Judge hears public worry on serial rapist release

SAN JOSE, Calif. — After a sniper’s bullet killed her husband in Afghanistan earlier this year, Misty Vivirito moved herself and four daughters from the Marine Corps base in Camp Pendelton to a home in Southern California’s Antelope Valley with room enough for horses and other farm animals.

Last month, she discovered that a serial rapist was to be released from a mental hospital and allowed to rent a ramshackle house 3 miles from her home in rural Los Angeles County near the city of Palmdale.

Yesterday, Vivirito tearfully urged Santa Clara County Superior Court Judge Gilbert Brown to change his mind and rescind his order directing the release of Christopher Evans Hubbart, 63, to the desert community of Lake Los Angeles.

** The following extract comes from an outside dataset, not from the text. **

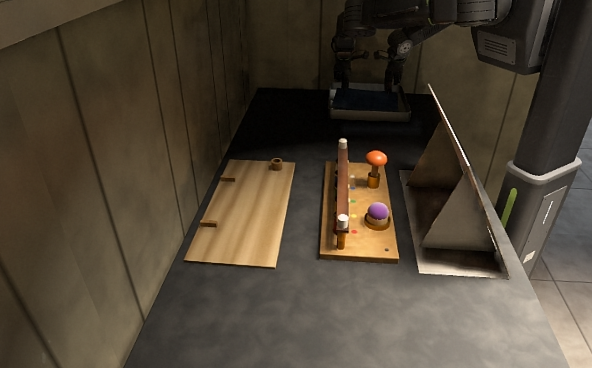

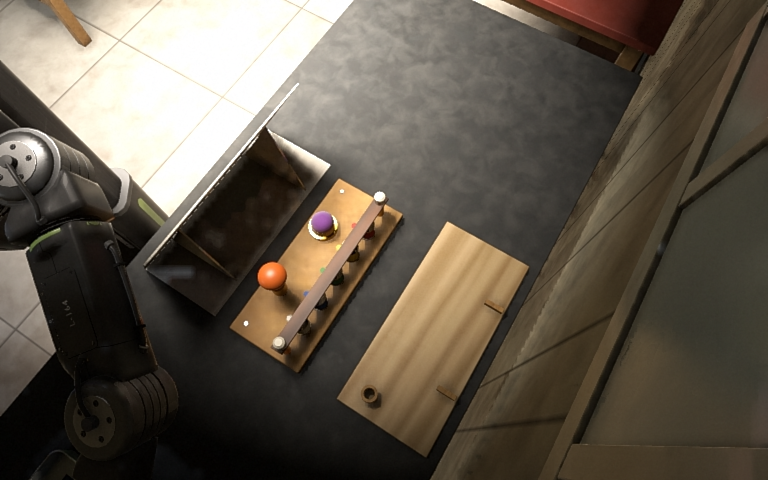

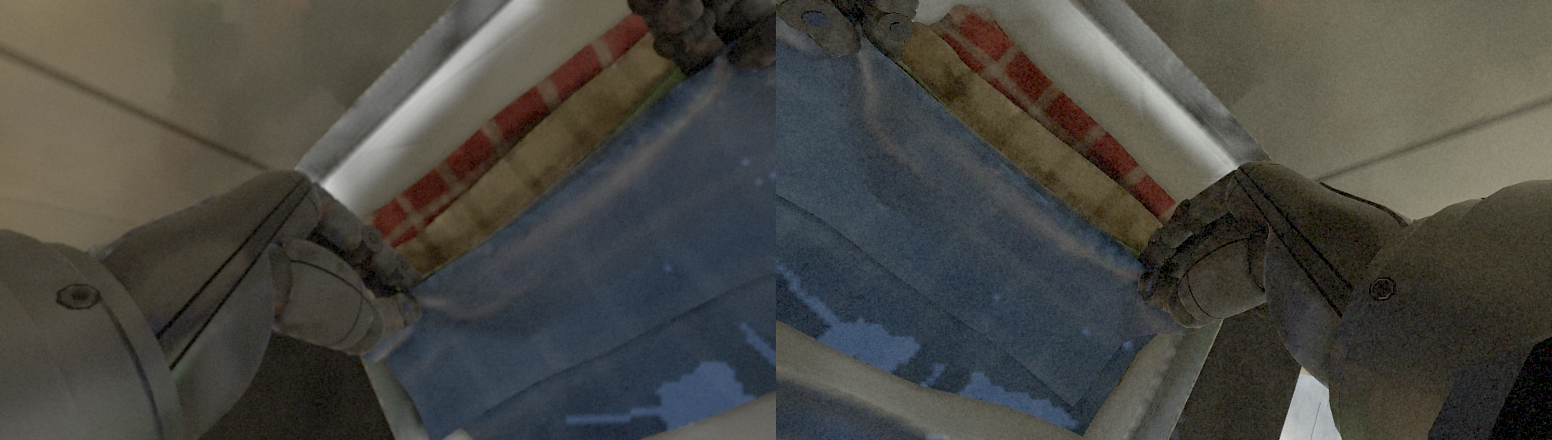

Hubbart has acknowledged raping and assaulting about 40 women between 1971 and 1982. Authorities place the number of victims closer to 100. When Hubbart’s prison term ended in 1996, he was deemed a sexually violent predator and confined to a state mental hospital.

Doctors at the hospital recently concluded he was fit for release. But to where? California laws bar sex offenders from living within 2,000 feet of schools and other places where children congregate, eliminating nearly all urban areas in the state.

Hubbart’s most recent crimes occurred in Santa Clara County, but the northern California judge ordered him released to Los Angeles County, where Hubbart was born and raised.

Vivirito and several other Lake Los Angeles residents drove 350 miles through the night Tuesday to attend the court hearing in San Jose yesterday to oppose Hubbart’s release to their community.

“My husband died for our safety, but we don’t feel safe,” Vivirito told the judge. “This feels like a slap in our faces.”

Vivirito, her 16-year-old daughter and four other residents who attended the hearing are planning to return home late yesterday to an isolated community they say has become a “dumping ground” for sexually violent predators who have served their prison sentences and have been cleared by doctors at a state mental hospital for release.